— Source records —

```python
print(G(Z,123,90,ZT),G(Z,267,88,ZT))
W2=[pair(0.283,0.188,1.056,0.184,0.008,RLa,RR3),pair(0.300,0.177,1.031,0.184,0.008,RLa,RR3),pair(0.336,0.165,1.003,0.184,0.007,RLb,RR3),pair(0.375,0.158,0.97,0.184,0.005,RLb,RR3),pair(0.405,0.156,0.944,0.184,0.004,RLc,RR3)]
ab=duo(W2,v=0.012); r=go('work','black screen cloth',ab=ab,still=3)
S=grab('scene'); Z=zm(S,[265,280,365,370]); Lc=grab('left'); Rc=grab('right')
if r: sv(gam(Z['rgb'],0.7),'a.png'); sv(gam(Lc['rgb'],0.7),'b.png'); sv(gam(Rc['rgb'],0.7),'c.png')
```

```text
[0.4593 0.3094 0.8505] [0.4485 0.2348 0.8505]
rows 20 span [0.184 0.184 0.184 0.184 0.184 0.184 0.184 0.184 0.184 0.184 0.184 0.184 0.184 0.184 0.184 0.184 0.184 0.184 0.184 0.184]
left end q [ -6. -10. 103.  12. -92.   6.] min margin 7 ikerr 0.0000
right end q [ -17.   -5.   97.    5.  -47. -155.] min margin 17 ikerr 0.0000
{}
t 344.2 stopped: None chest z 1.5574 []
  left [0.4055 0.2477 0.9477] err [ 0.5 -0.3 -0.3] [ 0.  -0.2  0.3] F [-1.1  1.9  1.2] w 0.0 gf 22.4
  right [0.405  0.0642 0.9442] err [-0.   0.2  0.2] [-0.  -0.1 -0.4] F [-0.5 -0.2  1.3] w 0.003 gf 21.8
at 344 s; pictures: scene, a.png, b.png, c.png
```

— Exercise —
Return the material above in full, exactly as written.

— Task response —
```python
print(G(Z,123,90,ZT),G(Z,267,88,ZT))
W2=[pair(0.283,0.188,1.056,0.184,0.008,RLa,RR3),pair(0.300,0.177,1.031,0.184,0.008,RLa,RR3),pair(0.336,0.165,1.003,0.184,0.007,RLb,RR3),pair(0.375,0.158,0.97,0.184,0.005,RLb,RR3),pair(0.405,0.156,0.944,0.184,0.004,RLc,RR3)]
ab=duo(W2,v=0.012); r=go('work','black screen cloth',ab=ab,still=3)
S=grab('scene'); Z=zm(S,[265,280,365,370]); Lc=grab('left'); Rc=grab('right')
if r: sv(gam(Z['rgb'],0.7),'a.png'); sv(gam(Lc['rgb'],0.7),'b.png'); sv(gam(Rc['rgb'],0.7),'c.png')
```

```text
[0.4593 0.3094 0.8505] [0.4485 0.2348 0.8505]
rows 20 span [0.184 0.184 0.184 0.184 0.184 0.184 0.184 0.184 0.184 0.184 0.184 0.184 0.184 0.184 0.184 0.184 0.184 0.184 0.184 0.184]
left end q [ -6. -10. 103.  12. -92.   6.] min margin 7 ikerr 0.0000
right end q [ -17.   -5.   97.    5.  -47. -155.] min margin 17 ikerr 0.0000
{}
t 344.2 stopped: None chest z 1.5574 []
  left [0.4055 0.2477 0.9477] err [ 0.5 -0.3 -0.3] [ 0.  -0.2  0.3] F [-1.1  1.9  1.2] w 0.0 gf 22.4
  right [0.405  0.0642 0.9442] err [-0.   0.2  0.2] [-0.  -0.1 -0.4] F [-0.5 -0.2  1.3] w 0.003 gf 21.8
at 344 s; pictures: scene, a.png, b.png, c.png
```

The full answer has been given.